振り返るのも恥ずかしいのでそのまま魔法を解除して外に出ようとする。
しかしーーーーーー
バリンッ⁈
俺が魔法を解除するより早く、バリアが外部からの攻撃によって破壊された。
「破壊された? どういうことだ?」
俺には一瞬、何が起こったかわからなかった。この世界に来て、傷を負ったことなら何度かあったが俺の魔法が破られたことは一度としてなかったのだ。

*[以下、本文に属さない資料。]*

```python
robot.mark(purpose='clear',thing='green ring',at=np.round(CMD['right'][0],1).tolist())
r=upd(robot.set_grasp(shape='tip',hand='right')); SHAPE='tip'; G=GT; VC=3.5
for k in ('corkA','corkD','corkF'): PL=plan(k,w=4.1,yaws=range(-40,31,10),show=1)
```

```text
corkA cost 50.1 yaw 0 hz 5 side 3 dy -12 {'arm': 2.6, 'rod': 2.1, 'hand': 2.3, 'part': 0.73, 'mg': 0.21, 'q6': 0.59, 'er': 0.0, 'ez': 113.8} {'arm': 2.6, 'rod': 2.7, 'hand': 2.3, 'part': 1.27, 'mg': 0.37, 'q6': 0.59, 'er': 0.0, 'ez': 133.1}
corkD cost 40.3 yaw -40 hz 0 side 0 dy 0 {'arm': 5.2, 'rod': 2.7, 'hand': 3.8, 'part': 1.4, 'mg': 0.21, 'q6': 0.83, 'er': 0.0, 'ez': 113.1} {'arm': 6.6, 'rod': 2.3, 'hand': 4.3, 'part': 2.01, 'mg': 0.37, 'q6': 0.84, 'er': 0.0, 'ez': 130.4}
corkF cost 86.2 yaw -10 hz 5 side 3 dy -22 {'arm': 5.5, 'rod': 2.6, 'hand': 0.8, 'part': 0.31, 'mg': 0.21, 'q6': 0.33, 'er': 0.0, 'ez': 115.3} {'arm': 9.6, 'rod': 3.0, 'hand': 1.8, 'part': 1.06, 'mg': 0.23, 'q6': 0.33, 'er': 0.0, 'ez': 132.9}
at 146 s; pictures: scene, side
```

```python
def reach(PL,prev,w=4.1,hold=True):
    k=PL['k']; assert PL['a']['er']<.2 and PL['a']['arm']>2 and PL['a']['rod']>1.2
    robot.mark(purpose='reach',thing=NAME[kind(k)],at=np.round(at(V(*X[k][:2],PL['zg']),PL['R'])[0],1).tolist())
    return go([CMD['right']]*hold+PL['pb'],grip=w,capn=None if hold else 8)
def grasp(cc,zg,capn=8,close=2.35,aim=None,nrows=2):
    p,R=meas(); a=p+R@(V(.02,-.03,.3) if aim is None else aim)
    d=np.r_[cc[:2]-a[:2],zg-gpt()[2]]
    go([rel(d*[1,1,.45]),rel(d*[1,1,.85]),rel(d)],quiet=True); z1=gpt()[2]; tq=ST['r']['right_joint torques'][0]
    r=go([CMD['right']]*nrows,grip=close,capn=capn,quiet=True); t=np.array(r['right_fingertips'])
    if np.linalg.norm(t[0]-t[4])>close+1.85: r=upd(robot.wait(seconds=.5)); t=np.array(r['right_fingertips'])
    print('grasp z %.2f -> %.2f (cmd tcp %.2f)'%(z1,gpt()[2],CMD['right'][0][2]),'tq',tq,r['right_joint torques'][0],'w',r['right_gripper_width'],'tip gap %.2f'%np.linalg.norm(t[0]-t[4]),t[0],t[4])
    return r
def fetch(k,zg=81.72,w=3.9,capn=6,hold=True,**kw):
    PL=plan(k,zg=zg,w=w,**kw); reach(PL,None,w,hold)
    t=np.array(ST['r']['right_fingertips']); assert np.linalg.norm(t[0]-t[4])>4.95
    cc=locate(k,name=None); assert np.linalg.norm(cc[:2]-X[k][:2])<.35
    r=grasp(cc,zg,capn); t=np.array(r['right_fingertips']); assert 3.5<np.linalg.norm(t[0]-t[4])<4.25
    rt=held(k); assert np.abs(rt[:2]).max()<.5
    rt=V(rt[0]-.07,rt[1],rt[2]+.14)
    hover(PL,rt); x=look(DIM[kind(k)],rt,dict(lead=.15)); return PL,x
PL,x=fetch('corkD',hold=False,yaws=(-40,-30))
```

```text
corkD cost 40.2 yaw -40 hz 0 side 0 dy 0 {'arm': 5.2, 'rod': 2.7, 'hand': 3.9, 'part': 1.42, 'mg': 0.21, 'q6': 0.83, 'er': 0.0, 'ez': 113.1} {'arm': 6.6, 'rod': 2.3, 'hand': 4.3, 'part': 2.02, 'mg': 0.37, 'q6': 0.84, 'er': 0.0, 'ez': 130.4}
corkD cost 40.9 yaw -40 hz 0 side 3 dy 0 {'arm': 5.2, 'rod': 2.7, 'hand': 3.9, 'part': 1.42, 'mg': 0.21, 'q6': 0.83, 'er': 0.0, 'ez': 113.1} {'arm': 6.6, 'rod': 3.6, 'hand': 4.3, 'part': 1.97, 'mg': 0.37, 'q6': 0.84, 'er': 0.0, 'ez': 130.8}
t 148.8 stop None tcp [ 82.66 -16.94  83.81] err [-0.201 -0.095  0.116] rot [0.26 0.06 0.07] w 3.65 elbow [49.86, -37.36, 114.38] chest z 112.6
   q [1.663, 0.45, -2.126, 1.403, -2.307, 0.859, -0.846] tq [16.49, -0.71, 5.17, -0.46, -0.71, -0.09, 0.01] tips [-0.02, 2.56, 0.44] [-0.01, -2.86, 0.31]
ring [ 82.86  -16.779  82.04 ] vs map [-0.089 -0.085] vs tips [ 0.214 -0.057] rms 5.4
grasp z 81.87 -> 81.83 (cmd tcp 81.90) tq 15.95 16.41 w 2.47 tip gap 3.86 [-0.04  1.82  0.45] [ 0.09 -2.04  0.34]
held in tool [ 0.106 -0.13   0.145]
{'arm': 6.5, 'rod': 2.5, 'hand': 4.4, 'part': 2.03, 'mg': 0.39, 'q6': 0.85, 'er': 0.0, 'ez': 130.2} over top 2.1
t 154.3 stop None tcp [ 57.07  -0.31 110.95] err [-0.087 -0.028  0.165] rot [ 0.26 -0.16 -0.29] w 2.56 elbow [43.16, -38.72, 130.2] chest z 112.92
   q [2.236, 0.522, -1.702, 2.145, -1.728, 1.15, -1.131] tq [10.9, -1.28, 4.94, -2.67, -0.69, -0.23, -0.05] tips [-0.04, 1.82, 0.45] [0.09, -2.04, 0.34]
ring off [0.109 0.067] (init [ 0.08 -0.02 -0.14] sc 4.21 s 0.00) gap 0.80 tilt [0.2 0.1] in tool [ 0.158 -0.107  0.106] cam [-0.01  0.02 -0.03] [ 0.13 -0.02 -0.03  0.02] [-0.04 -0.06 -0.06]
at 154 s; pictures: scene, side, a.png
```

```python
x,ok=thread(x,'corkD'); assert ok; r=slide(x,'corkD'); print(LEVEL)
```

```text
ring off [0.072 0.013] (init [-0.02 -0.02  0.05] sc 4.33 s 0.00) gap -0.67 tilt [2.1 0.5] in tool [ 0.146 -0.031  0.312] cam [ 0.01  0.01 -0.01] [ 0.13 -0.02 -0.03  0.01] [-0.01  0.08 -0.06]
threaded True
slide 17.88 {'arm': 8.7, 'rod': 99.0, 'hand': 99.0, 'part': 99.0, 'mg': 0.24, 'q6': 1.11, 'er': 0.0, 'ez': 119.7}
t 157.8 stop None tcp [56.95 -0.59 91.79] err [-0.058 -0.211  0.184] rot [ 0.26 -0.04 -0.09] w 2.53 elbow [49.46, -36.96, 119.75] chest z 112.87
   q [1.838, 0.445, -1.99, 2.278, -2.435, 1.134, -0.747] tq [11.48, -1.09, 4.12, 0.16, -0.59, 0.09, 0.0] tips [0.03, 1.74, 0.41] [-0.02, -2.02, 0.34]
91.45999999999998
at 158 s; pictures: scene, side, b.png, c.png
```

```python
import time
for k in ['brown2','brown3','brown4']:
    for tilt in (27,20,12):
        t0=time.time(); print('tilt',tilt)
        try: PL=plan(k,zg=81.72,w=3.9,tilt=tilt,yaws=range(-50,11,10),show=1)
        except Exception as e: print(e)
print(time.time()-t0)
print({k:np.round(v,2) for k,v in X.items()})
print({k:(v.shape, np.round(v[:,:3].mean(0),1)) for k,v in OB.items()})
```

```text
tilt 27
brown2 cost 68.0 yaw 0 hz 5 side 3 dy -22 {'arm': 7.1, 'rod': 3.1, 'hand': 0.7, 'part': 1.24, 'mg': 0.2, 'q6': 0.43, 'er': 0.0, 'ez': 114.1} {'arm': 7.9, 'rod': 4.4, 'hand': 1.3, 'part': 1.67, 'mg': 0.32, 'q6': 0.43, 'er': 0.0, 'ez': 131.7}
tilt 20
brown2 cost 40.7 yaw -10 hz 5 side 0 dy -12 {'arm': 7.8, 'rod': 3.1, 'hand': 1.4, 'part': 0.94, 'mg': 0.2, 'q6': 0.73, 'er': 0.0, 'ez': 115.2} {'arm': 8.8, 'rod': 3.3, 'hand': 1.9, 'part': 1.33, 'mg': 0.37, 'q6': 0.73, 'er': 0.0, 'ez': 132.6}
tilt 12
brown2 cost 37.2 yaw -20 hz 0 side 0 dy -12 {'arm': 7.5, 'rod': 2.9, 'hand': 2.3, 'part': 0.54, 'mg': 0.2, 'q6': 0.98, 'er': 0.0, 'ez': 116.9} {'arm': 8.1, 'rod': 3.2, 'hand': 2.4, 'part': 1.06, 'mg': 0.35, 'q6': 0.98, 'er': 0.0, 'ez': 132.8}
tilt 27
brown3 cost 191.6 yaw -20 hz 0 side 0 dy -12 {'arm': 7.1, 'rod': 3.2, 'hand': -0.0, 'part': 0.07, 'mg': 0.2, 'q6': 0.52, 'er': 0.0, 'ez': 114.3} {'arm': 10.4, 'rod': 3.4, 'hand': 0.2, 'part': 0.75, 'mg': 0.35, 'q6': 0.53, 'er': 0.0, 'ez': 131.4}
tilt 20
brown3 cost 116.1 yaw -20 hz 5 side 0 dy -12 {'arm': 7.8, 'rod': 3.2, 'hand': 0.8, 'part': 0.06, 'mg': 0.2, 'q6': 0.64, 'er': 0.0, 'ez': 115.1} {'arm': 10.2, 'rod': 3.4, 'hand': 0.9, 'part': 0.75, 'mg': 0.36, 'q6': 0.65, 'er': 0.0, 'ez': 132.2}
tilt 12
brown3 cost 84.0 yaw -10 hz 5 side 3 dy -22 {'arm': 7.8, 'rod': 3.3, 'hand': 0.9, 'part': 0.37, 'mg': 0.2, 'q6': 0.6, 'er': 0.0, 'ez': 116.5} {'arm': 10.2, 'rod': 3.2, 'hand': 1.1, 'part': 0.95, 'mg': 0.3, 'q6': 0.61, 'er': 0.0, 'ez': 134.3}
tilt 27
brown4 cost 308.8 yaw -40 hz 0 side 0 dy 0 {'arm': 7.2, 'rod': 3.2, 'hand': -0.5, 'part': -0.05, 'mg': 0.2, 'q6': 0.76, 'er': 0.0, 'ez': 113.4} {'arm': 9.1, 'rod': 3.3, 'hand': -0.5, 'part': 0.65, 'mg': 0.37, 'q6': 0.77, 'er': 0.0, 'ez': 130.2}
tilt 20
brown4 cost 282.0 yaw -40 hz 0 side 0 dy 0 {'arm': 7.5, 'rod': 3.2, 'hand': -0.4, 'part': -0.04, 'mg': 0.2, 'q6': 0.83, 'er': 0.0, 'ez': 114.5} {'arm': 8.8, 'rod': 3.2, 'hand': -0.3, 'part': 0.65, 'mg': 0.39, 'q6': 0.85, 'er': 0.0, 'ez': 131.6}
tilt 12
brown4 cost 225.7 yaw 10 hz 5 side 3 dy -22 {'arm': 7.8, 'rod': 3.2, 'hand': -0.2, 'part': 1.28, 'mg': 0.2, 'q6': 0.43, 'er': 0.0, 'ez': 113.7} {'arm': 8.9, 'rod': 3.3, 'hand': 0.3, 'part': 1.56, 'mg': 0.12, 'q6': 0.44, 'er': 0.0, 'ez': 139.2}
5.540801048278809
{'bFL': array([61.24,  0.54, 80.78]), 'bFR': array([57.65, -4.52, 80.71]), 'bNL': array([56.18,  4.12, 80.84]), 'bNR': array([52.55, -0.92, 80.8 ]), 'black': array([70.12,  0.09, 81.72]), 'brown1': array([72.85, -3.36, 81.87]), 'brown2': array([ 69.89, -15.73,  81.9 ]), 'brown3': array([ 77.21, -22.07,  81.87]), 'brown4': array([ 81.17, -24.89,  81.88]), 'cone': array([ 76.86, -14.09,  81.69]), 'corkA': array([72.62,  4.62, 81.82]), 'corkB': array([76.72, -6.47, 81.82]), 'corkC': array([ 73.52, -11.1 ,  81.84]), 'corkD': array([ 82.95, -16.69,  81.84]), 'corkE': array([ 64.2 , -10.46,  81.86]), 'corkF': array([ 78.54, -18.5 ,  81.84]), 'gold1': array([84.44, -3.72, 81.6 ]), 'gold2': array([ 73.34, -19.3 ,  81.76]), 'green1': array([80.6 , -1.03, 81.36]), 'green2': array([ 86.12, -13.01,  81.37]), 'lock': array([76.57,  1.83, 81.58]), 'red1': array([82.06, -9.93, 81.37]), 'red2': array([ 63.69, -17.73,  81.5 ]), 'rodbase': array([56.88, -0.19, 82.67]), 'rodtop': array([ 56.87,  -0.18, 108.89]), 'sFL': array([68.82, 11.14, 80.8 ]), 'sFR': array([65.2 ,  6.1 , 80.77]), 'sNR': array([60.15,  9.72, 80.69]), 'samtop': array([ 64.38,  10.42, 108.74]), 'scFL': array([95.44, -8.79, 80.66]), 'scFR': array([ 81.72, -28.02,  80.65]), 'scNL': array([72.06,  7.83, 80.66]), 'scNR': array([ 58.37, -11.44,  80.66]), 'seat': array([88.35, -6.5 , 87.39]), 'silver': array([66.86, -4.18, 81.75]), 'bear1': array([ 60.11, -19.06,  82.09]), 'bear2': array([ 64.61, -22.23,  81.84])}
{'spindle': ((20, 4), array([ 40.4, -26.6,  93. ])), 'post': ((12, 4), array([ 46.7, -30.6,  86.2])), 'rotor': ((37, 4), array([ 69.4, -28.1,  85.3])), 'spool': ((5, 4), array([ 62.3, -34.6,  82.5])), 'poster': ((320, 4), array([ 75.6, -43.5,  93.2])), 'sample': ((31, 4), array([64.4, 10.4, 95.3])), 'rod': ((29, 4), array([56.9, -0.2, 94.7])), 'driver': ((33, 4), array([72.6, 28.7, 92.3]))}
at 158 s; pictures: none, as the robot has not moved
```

「ふんっ、賊にしてはなかなかの強度ではないか。我が破壊に手こずるなど初めてだぞ。」
状況を把握する間も無く森の奥から一人の男が出て来た。
右手には剣を持ち、左手には指揮棒のような木の枝を持ち、金銀混じった髪の上にはクリスタルでできた王冠のようなものが乗っている。
その男は俺に剣を向けて言い放った。
「我は妖精王サン・ドラード。我の領域で強い魔力を感じたがお前だな? 」
ビリビリと肌に電流が走ったようだ。とんでもない殺気が放たれる。
「サン・ドラードさん? 俺、なにか気に触ることでもしましたか?」
「我が領域でそれほどの魔力を放っておきながら白々しい。お前程の力を持つものがたまたまこの森に迷い込んだとでも言いたいのか?」
「まあ、目的があったと言えばあったが……もう帰る予定なんだったんだよ。帰っていいか?」
「ならん、魔王の手先はここで始末するーーーーーふんっ!」
突然現れた男は話も聞かずに斬りかかってくる。
いい動きだが避けられないほどではない、俺は素早く回避する。
「ほう、今のを避けるか。流石は魔王の手先といったところか。」
「何ってんだ? 俺の話を……」
「ふんっ!」
聞いてくれないか。
俺は戦わざるを得ない状況に追い込まれる。
詐欺だったクエスト、一ペルにもならない盗賊、そして何故か襲ってくる自称妖精王、今日はとことんついてないーーーーーもう帰りたい。
そんな想いも虚しく戦闘ははじまるのであった。
個人的に妖精王って響きが気に入ってます。